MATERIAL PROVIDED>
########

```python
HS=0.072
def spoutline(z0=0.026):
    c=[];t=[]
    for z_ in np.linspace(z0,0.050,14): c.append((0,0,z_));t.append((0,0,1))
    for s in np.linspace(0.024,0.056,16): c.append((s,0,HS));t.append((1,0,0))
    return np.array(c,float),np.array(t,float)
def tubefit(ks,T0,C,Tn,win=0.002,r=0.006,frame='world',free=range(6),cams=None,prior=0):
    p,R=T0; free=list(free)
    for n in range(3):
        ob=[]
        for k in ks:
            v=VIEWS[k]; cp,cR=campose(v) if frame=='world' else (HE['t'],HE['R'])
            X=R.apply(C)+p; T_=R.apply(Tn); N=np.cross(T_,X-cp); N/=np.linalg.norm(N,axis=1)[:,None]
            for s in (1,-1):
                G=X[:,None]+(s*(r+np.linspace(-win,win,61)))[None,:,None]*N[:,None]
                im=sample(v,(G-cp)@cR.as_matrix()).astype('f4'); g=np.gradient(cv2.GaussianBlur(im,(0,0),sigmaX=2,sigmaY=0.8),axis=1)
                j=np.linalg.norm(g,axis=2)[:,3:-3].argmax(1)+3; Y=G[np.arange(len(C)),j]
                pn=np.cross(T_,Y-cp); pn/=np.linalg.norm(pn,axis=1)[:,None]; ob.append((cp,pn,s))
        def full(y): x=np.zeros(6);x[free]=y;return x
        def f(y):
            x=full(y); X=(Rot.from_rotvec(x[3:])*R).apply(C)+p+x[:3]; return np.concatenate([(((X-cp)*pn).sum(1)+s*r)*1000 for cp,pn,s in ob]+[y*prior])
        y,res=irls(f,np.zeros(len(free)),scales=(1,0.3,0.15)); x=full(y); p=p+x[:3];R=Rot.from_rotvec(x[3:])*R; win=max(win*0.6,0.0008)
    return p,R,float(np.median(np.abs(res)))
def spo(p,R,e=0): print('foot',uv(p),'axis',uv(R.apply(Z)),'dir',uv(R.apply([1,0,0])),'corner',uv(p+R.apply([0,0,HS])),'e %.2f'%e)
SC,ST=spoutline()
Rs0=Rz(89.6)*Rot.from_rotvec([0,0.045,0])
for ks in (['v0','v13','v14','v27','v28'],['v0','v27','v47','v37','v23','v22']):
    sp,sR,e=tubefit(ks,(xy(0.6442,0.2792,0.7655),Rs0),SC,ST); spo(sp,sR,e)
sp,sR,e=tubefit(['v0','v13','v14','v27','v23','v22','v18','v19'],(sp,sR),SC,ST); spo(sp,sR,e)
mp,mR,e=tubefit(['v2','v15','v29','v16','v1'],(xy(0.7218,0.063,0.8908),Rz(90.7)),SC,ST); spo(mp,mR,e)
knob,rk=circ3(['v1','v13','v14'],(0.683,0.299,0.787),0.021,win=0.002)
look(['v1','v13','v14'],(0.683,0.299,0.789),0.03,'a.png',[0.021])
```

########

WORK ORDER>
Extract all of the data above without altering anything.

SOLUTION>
```python
HS=0.072
def spoutline(z0=0.026):
    c=[];t=[]
    for z_ in np.linspace(z0,0.050,14): c.append((0,0,z_));t.append((0,0,1))
    for s in np.linspace(0.024,0.056,16): c.append((s,0,HS));t.append((1,0,0))
    return np.array(c,float),np.array(t,float)
def tubefit(ks,T0,C,Tn,win=0.002,r=0.006,frame='world',free=range(6),cams=None,prior=0):
    p,R=T0; free=list(free)
    for n in range(3):
        ob=[]
        for k in ks:
            v=VIEWS[k]; cp,cR=campose(v) if frame=='world' else (HE['t'],HE['R'])
            X=R.apply(C)+p; T_=R.apply(Tn); N=np.cross(T_,X-cp); N/=np.linalg.norm(N,axis=1)[:,None]
            for s in (1,-1):
                G=X[:,None]+(s*(r+np.linspace(-win,win,61)))[None,:,None]*N[:,None]
                im=sample(v,(G-cp)@cR.as_matrix()).astype('f4'); g=np.gradient(cv2.GaussianBlur(im,(0,0),sigmaX=2,sigmaY=0.8),axis=1)
                j=np.linalg.norm(g,axis=2)[:,3:-3].argmax(1)+3; Y=G[np.arange(len(C)),j]
                pn=np.cross(T_,Y-cp); pn/=np.linalg.norm(pn,axis=1)[:,None]; ob.append((cp,pn,s))
        def full(y): x=np.zeros(6);x[free]=y;return x
        def f(y):
            x=full(y); X=(Rot.from_rotvec(x[3:])*R).apply(C)+p+x[:3]; return np.concatenate([(((X-cp)*pn).sum(1)+s*r)*1000 for cp,pn,s in ob]+[y*prior])
        y,res=irls(f,np.zeros(len(free)),scales=(1,0.3,0.15)); x=full(y); p=p+x[:3];R=Rot.from_rotvec(x[3:])*R; win=max(win*0.6,0.0008)
    return p,R,float(np.median(np.abs(res)))
def spo(p,R,e=0): print('foot',uv(p),'axis',uv(R.apply(Z)),'dir',uv(R.apply([1,0,0])),'corner',uv(p+R.apply([0,0,HS])),'e %.2f'%e)
SC,ST=spoutline()
Rs0=Rz(89.6)*Rot.from_rotvec([0,0.045,0])
for ks in (['v0','v13','v14','v27','v28'],['v0','v27','v47','v37','v23','v22']):
    sp,sR,e=tubefit(ks,(xy(0.6442,0.2792,0.7655),Rs0),SC,ST); spo(sp,sR,e)
sp,sR,e=tubefit(['v0','v13','v14','v27','v23','v22','v18','v19'],(sp,sR),SC,ST); spo(sp,sR,e)
mp,mR,e=tubefit(['v2','v15','v29','v16','v1'],(xy(0.7218,0.063,0.8908),Rz(90.7)),SC,ST); spo(mp,mR,e)
knob,rk=circ3(['v1','v13','v14'],(0.683,0.299,0.787),0.021,win=0.002)
look(['v1','v13','v14'],(0.683,0.299,0.789),0.03,'a.png',[0.021])
```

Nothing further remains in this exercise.